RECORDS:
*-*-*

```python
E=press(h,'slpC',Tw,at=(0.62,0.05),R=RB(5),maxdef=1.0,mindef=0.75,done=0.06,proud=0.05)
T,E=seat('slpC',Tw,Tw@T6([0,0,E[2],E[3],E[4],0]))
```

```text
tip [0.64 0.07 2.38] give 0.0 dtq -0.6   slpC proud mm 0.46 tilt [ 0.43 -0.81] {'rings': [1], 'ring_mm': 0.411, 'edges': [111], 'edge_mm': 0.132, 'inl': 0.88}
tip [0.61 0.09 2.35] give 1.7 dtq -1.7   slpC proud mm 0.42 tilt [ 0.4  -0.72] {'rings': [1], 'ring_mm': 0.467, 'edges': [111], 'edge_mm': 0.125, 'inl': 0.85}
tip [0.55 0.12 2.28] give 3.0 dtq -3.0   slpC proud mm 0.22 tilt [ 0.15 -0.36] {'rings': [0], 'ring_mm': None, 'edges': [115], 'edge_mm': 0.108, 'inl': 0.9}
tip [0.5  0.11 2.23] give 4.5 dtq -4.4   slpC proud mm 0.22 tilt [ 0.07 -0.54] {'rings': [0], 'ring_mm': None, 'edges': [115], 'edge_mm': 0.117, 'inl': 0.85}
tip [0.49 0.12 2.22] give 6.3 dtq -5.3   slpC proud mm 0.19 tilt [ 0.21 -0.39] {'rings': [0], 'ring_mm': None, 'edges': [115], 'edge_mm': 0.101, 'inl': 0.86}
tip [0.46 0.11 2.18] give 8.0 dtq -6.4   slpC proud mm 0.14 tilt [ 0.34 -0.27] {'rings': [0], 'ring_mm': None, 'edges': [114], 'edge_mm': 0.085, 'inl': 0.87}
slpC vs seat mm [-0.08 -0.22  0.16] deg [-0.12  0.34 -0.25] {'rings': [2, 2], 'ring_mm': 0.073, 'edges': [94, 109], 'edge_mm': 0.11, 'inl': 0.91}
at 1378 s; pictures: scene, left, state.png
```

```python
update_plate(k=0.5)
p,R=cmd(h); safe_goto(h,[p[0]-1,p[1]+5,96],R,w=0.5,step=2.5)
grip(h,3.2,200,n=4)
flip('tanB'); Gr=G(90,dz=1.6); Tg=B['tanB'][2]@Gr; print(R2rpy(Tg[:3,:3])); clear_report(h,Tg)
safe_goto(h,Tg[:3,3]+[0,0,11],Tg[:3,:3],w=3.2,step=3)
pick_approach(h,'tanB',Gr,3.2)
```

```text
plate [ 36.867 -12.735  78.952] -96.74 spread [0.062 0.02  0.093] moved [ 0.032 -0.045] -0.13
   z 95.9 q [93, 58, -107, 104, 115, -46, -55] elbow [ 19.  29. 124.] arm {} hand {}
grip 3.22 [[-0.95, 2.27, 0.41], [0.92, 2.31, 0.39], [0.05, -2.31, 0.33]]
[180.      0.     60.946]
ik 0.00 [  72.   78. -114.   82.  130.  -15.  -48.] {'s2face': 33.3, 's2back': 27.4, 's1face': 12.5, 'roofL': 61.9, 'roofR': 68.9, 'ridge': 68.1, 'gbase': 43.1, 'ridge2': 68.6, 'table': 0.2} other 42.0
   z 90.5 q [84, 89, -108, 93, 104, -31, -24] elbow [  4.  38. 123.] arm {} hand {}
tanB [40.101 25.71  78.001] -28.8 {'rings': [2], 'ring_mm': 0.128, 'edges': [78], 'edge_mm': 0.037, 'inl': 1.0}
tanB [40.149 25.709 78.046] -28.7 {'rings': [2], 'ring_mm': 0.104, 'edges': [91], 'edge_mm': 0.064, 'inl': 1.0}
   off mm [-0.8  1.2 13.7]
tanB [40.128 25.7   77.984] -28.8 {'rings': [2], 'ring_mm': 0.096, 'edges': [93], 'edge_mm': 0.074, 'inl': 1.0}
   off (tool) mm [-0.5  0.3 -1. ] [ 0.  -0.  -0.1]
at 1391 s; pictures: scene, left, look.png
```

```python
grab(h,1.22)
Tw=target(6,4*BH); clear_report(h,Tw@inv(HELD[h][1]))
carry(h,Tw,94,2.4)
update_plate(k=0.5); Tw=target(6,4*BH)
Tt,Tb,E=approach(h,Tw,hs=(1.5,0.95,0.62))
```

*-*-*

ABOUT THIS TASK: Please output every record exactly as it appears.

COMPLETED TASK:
```python
E=press(h,'slpC',Tw,at=(0.62,0.05),R=RB(5),maxdef=1.0,mindef=0.75,done=0.06,proud=0.05)
T,E=seat('slpC',Tw,Tw@T6([0,0,E[2],E[3],E[4],0]))
```

```text
tip [0.64 0.07 2.38] give 0.0 dtq -0.6   slpC proud mm 0.46 tilt [ 0.43 -0.81] {'rings': [1], 'ring_mm': 0.411, 'edges': [111], 'edge_mm': 0.132, 'inl': 0.88}
tip [0.61 0.09 2.35] give 1.7 dtq -1.7   slpC proud mm 0.42 tilt [ 0.4  -0.72] {'rings': [1], 'ring_mm': 0.467, 'edges': [111], 'edge_mm': 0.125, 'inl': 0.85}
tip [0.55 0.12 2.28] give 3.0 dtq -3.0   slpC proud mm 0.22 tilt [ 0.15 -0.36] {'rings': [0], 'ring_mm': None, 'edges': [115], 'edge_mm': 0.108, 'inl': 0.9}
tip [0.5  0.11 2.23] give 4.5 dtq -4.4   slpC proud mm 0.22 tilt [ 0.07 -0.54] {'rings': [0], 'ring_mm': None, 'edges': [115], 'edge_mm': 0.117, 'inl': 0.85}
tip [0.49 0.12 2.22] give 6.3 dtq -5.3   slpC proud mm 0.19 tilt [ 0.21 -0.39] {'rings': [0], 'ring_mm': None, 'edges': [115], 'edge_mm': 0.101, 'inl': 0.86}
tip [0.46 0.11 2.18] give 8.0 dtq -6.4   slpC proud mm 0.14 tilt [ 0.34 -0.27] {'rings': [0], 'ring_mm': None, 'edges': [114], 'edge_mm': 0.085, 'inl': 0.87}
slpC vs seat mm [-0.08 -0.22  0.16] deg [-0.12  0.34 -0.25] {'rings': [2, 2], 'ring_mm': 0.073, 'edges': [94, 109], 'edge_mm': 0.11, 'inl': 0.91}
at 1378 s; pictures: scene, left, state.png
```

```python
update_plate(k=0.5)
p,R=cmd(h); safe_goto(h,[p[0]-1,p[1]+5,96],R,w=0.5,step=2.5)
grip(h,3.2,200,n=4)
flip('tanB'); Gr=G(90,dz=1.6); Tg=B['tanB'][2]@Gr; print(R2rpy(Tg[:3,:3])); clear_report(h,Tg)
safe_goto(h,Tg[:3,3]+[0,0,11],Tg[:3,:3],w=3.2,step=3)
pick_approach(h,'tanB',Gr,3.2)
```

```text
plate [ 36.867 -12.735  78.952] -96.74 spread [0.062 0.02  0.093] moved [ 0.032 -0.045] -0.13
   z 95.9 q [93, 58, -107, 104, 115, -46, -55] elbow [ 19.  29. 124.] arm {} hand {}
grip 3.22 [[-0.95, 2.27, 0.41], [0.92, 2.31, 0.39], [0.05, -2.31, 0.33]]
[180.      0.     60.946]
ik 0.00 [  72.   78. -114.   82.  130.  -15.  -48.] {'s2face': 33.3, 's2back': 27.4, 's1face': 12.5, 'roofL': 61.9, 'roofR': 68.9, 'ridge': 68.1, 'gbase': 43.1, 'ridge2': 68.6, 'table': 0.2} other 42.0
   z 90.5 q [84, 89, -108, 93, 104, -31, -24] elbow [  4.  38. 123.] arm {} hand {}
tanB [40.101 25.71  78.001] -28.8 {'rings': [2], 'ring_mm': 0.128, 'edges': [78], 'edge_mm': 0.037, 'inl': 1.0}
tanB [40.149 25.709 78.046] -28.7 {'rings': [2], 'ring_mm': 0.104, 'edges': [91], 'edge_mm': 0.064, 'inl': 1.0}
   off mm [-0.8  1.2 13.7]
tanB [40.128 25.7   77.984] -28.8 {'rings': [2], 'ring_mm': 0.096, 'edges': [93], 'edge_mm': 0.074, 'inl': 1.0}
   off (tool) mm [-0.5  0.3 -1. ] [ 0.  -0.  -0.1]
at 1391 s; pictures: scene, left, look.png
```

```python
grab(h,1.22)
Tw=target(6,4*BH); clear_report(h,Tw@inv(HELD[h][1]))
carry(h,Tw,94,2.4)
update_plate(k=0.5); Tw=target(6,4*BH)
Tt,Tb,E=approach(h,Tw,hs=(1.5,0.95,0.62))
```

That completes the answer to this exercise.